While Gillian emailed Tanya, Brock read over both reports. "The same fake cruiser at both events means the same subjects, or the same group, behind the attacks," he muttered.

"This is plain political," Gillian said.

He nodded, going to the kitchen. "Politics and racism," he said. "These are hate crimes, and framing the police can cause a riot. There's been plenty of it this year. More tea?"

"Yes, please. You think they're trying to have another Baltimore?"

"Maybe. This could be some militia trying to have their private war."

"So they attack black citizens, frame the police, people riot against the authorities... What's their share of the mess? Adrenaline? An opportunity to vent out their racism?"

"Maybe. If they're acting like a pack, they would feed each other's hunger for violence until they become obsessed. Then they'd do anything to fulfill their fantasies."

"Pack...?" she repeated, lowering her voice, suddenly oblivious to the case.

Brock knew that spark in her bright blue eyes and it got to him every time, but he managed to frown. "Thought Coleman had given you a copy of all his manuals."

"They renewed them...?"

"I see," he muttered, fighting a smile at how she looked like a child asking for candy. He refilled their cups and handed her one.

"Are packs anything like teams?"

He answered as he crossed the living room to one of the bookcases. "They have more members, so the dynamics are more complex. However, no matter the number, you'll always find certain categories among them."

Gillian sat up in her chair when he came back with what looked a lot like a manual, the FBI emblem on the cover.

He kept talking while he flicked through the pages. "First you have the leader, or alpha, and then the middle man..." He reached the table and handed the manual over to her.

She took it with both hands and rested it on the table as if it were made of glass, something fragile and precious. Because that was exactly what it was for her. Because he'd written it.
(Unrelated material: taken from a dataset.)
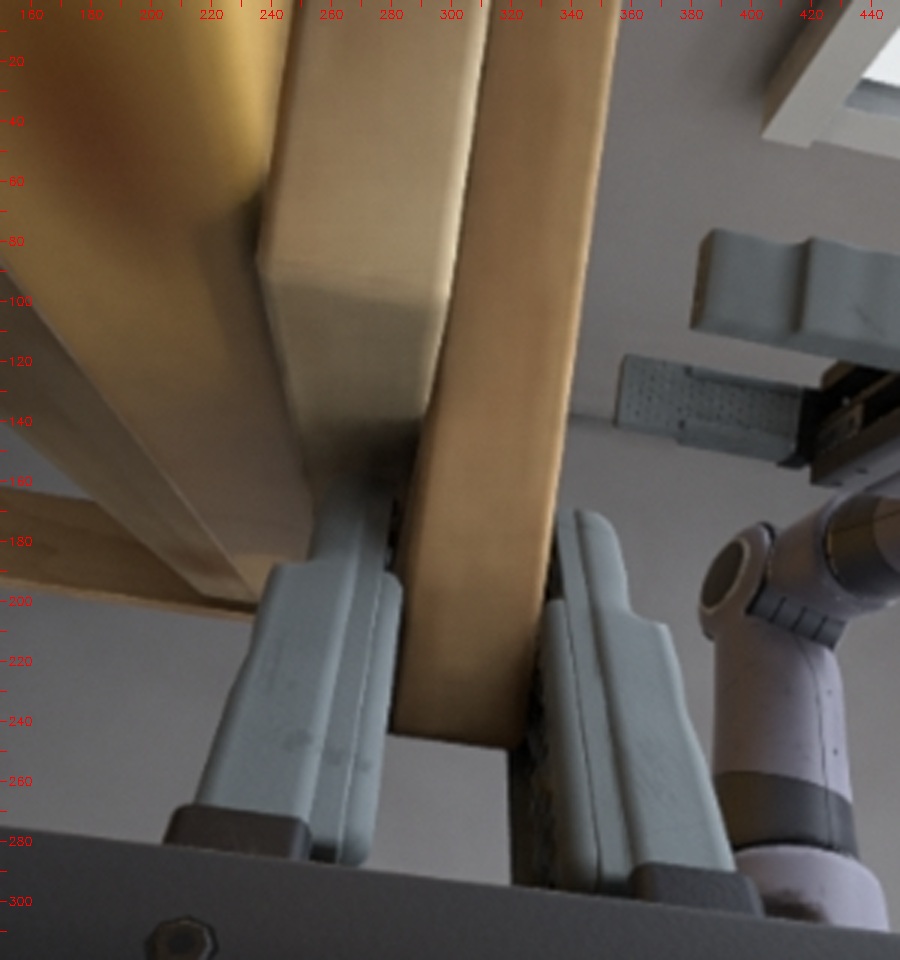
Brock forced himself to go on, not to give in to the odd warmth spreading over his chest. "The rest are grunts, foot soldiers. The middle man does most of the recruiting, but the soldiers always try to win the alpha's trust and climb in the group ranks. To achieve that, they take on different roles in the pack's structure, to prove themselves useful."

* * *

Since their parents didn't seem to pay attention to the clock, Andrea and Connor finished Season Two and started Season Three. About ten-thirty, they decided to take a look at the kitchen, to see if they still had parents, and if they were still around.

They found Brock talking in his low, calm voice. Gillian listened to him, completely absorbed, her face resting on her hand, nodding slowly. He spotted them and trailed off, startling Gillian. She looked up at the clock.

"Oh, my! It's so late!" she said, standing up. "I'm so sorry! Connor, son, grab your things, we're leaving."

A few minutes later, Brock opened the building door for them. Andrea hugged Connor and Gillian goodbye and stood by her father, watching them leave.

"It was a great evening, wasn't it, Dad?" she said, wrapping her arm around Brock's.

"Yeah, it was," he muttered. He could have stayed up all night, just talking with Gillian about packs and the case Cassidy had sent. Gillian's honk as she drove away silenced his sigh.